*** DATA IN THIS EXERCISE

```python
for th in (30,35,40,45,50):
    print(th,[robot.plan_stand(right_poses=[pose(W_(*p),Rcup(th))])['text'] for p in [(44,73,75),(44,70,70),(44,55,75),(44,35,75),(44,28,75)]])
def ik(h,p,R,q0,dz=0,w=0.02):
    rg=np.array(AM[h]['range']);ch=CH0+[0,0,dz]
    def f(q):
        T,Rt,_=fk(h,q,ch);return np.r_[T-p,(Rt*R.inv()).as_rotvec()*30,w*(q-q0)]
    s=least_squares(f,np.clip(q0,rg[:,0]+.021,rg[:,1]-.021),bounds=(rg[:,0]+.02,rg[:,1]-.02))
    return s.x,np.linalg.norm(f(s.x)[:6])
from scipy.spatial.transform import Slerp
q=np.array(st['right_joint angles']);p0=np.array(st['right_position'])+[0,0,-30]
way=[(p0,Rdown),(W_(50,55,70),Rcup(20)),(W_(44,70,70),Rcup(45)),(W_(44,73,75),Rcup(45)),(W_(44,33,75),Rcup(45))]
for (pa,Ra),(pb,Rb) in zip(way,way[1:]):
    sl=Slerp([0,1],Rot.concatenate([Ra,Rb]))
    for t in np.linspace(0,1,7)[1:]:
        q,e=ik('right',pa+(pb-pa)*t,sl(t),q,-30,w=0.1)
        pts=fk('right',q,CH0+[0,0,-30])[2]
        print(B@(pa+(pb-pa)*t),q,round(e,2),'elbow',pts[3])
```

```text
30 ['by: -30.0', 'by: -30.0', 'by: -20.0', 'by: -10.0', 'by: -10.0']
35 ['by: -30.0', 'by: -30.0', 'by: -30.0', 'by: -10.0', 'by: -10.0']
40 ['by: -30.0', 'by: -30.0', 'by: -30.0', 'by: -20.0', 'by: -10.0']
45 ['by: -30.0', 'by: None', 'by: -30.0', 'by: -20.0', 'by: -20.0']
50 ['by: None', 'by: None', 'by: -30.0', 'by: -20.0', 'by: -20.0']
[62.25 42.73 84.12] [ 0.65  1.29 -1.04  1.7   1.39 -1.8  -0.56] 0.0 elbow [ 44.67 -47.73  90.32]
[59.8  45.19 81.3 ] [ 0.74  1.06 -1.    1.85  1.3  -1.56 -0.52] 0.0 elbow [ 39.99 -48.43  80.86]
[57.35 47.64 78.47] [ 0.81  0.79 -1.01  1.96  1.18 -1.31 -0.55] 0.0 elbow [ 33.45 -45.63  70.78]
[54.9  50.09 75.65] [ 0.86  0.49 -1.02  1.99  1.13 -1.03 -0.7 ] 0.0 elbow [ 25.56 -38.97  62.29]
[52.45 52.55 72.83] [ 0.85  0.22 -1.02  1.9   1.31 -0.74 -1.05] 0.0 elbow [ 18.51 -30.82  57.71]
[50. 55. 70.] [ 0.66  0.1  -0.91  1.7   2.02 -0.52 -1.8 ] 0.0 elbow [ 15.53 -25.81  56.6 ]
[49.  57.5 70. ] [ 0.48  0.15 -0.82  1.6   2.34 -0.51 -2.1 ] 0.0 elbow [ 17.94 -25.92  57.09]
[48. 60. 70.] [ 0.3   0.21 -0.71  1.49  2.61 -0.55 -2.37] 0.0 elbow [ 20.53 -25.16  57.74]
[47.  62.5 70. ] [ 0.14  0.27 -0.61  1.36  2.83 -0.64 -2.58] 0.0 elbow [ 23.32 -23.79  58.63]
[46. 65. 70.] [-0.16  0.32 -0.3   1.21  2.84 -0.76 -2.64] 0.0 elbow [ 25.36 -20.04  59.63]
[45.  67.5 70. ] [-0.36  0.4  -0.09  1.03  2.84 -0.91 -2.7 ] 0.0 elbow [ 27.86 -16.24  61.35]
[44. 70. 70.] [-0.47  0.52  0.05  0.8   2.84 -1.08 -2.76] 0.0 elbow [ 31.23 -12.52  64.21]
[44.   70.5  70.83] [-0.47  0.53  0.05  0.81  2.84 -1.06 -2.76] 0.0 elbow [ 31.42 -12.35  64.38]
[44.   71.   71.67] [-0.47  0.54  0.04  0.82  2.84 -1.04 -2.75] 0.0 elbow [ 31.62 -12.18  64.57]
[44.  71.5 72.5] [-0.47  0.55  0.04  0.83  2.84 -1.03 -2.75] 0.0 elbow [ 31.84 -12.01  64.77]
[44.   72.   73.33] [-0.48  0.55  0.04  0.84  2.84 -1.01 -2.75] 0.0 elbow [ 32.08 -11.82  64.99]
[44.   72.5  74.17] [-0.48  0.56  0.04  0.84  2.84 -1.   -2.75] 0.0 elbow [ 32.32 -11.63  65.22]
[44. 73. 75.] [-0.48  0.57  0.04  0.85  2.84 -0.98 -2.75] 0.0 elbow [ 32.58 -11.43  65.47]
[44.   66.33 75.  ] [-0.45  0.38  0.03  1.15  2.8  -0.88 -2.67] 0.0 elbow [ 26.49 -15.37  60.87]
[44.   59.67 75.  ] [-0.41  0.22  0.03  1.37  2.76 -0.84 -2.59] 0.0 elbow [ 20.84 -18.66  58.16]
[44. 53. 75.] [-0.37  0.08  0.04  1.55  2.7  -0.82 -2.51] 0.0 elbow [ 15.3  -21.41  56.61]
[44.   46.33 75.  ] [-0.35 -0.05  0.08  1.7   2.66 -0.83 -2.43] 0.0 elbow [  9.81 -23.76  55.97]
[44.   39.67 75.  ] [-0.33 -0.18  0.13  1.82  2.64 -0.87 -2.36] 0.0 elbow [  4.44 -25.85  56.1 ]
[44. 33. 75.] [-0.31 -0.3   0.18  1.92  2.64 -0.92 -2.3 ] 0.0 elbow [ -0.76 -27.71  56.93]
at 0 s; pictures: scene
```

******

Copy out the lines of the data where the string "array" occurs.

    rg=np.array(AM[h]['range']);ch=CH0+[0,0,dz]
q=np.array(st['right_joint angles']);p0=np.array(st['right_position'])+[0,0,-30]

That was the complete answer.